= UNNExT =

Trade organisation in Asia and the Pacific

The United Nations Network of Experts for Paperless Trade and Transport in Asia and the Pacific (UNNExT) is a community of trade facilitation specialists and practitioners focusing on simplifying import, export and transit procedures by enabling traders and governments to exchange information electronically and through automated and integrated systems, including national and regional Single window. The Network has made significant contributions to the development of trade facilitation and paperless trade in the region.

==History and evolution==

Launched by the United Nations Economic and Social Commission for Asia and the Pacific in cooperation with United Nations Economic Commission for Europe in 2009, early work of the Community focused on building capacity of developing countries on fundamental issues associated with single window and paperless trade system development, such as business process analysis of trade procedures, data harmonization, and legal framework development.

Initially referred to as the UN Network of Experts for Paperless Trade in Asia-Pacific “Transport” was added to the full name of the network in 2014 in recognition of the importance of transit facilitation and transport-related procedures for the many landlocked developing countries members of ESCAP, particularly those in Central Asia. Taking into account the importance of small and medium-sized enterprises and agriculture for the sustainable and inclusive development of the region, recent work of the Network has increasingly focused on these two sectors since 2012.
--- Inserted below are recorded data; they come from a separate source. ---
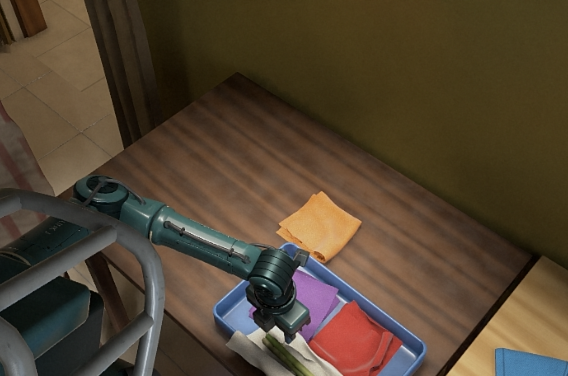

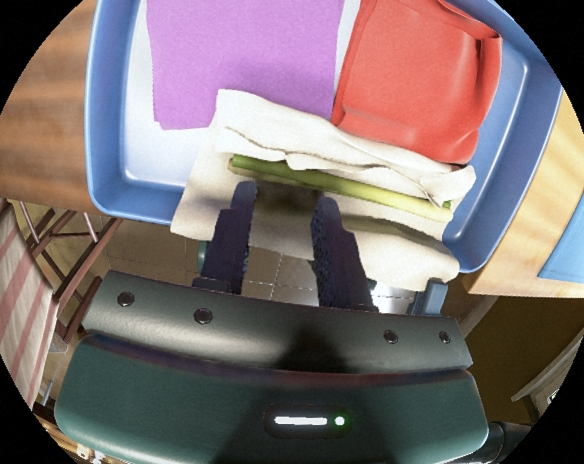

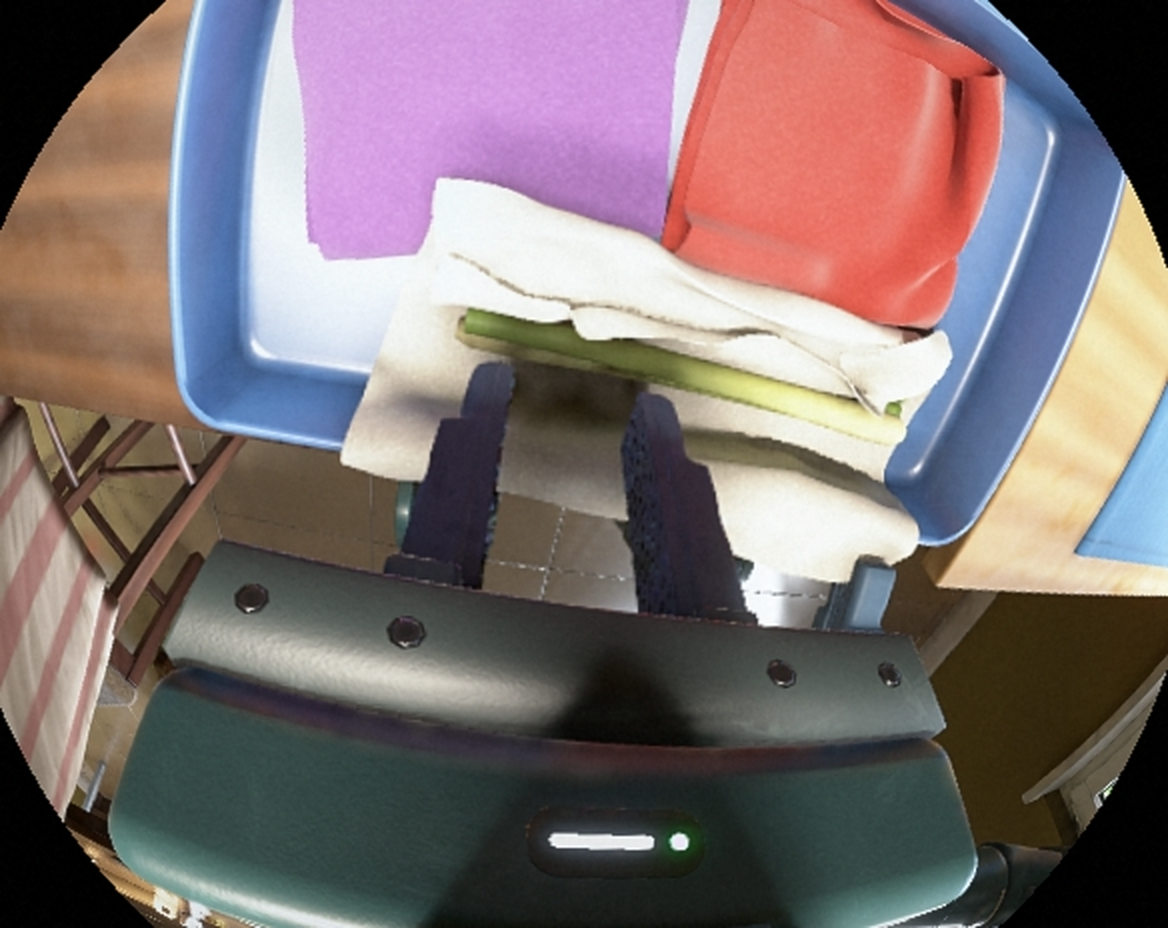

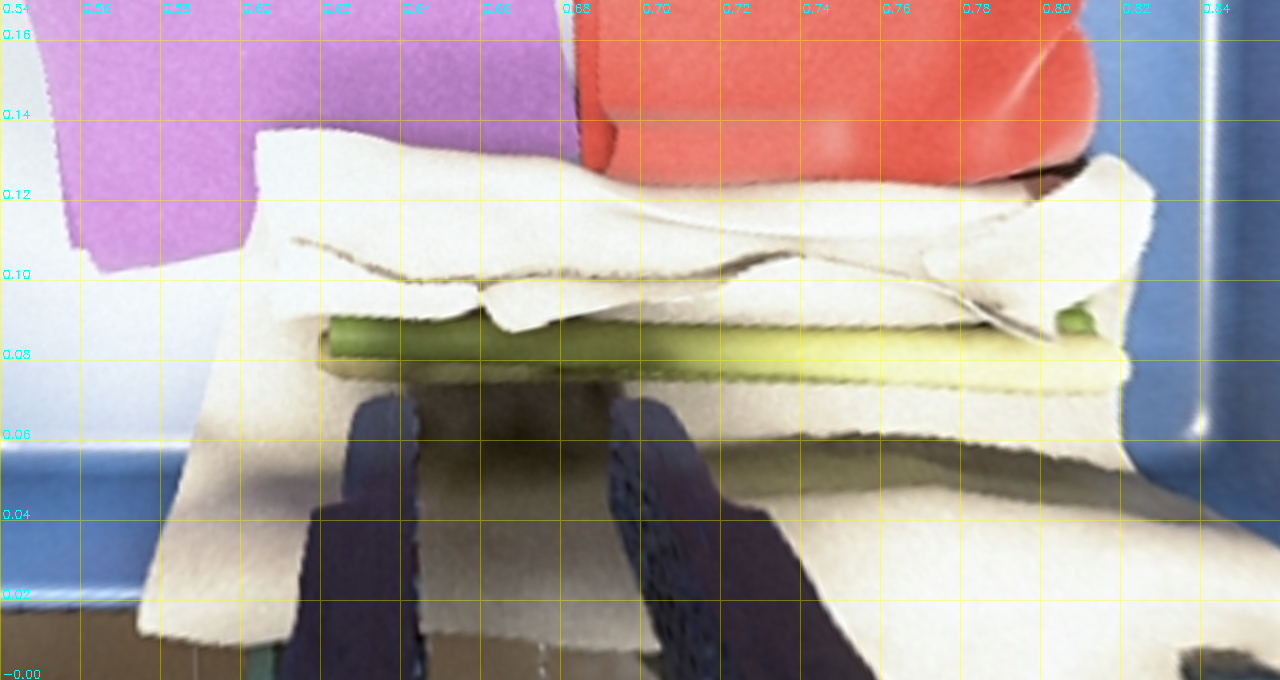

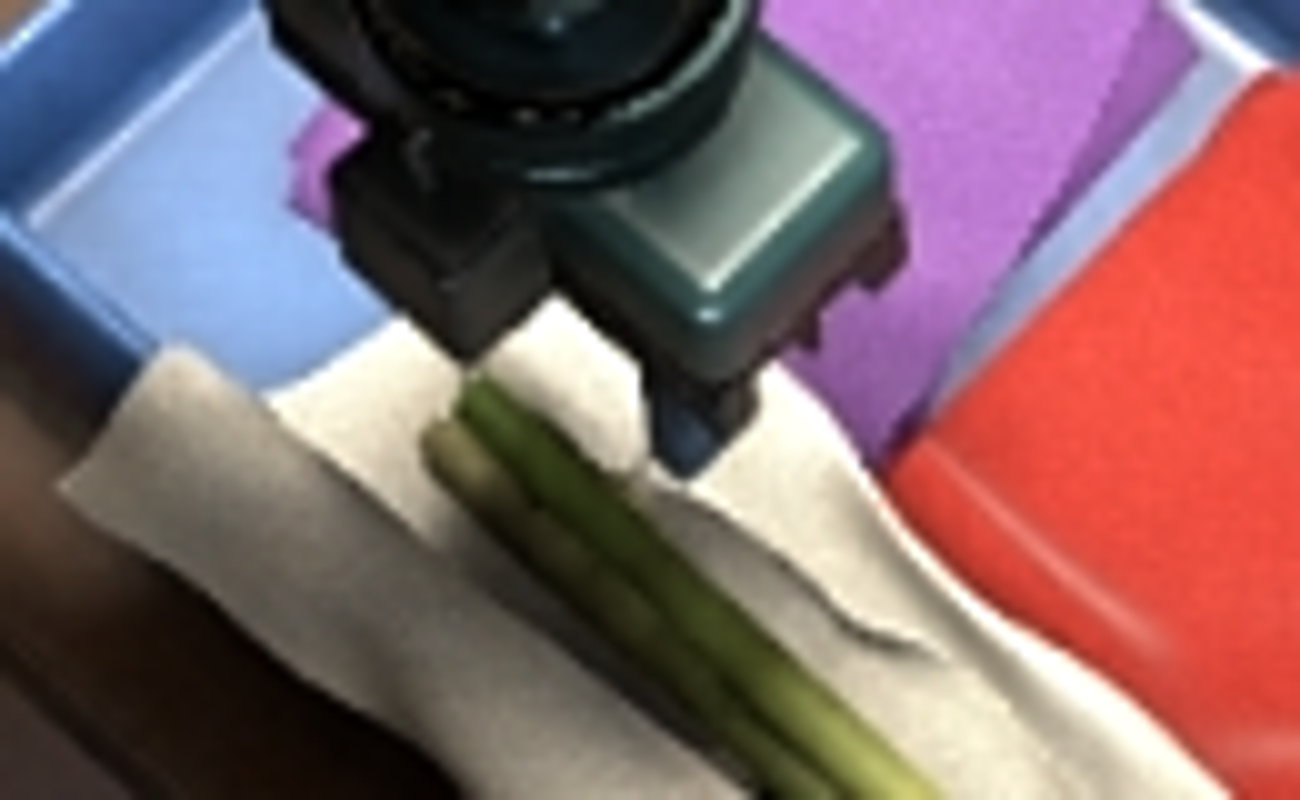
With the growing interest and investment of Governments in the development of national single window and related paperless trade systems, addressing the issue of system interoperability and the need to enable electronic exchange and legal recognition of data and documents across borders has become more pressing. A UNNExT Advisory Group dedicated to this issue was set up in 2013 and provided significant support in the development of the “Framework Agreement on Facilitation of Cross-Border Paperless Trade in Asia and the Pacific”, a new United Nations treaty open for signature to 53 ESCAP member states starting 1 October 2016.

The continuous demand for capacity building on paperless trade and trade facilitation has led the network to develop online training and certification programmes, with a first e-learning series on "Business Process Analysis for Trade Facilitation" launched in 2015.

As emphasized in the UNNExT-supported 7th Asia-Pacific Trade Facilitation Forum held in Wuhan, China in 2015, there are strong linkages between paperless trade and e-commerce and future work of the network is expected to address procedural bottlenecks to cross-border e-commerce.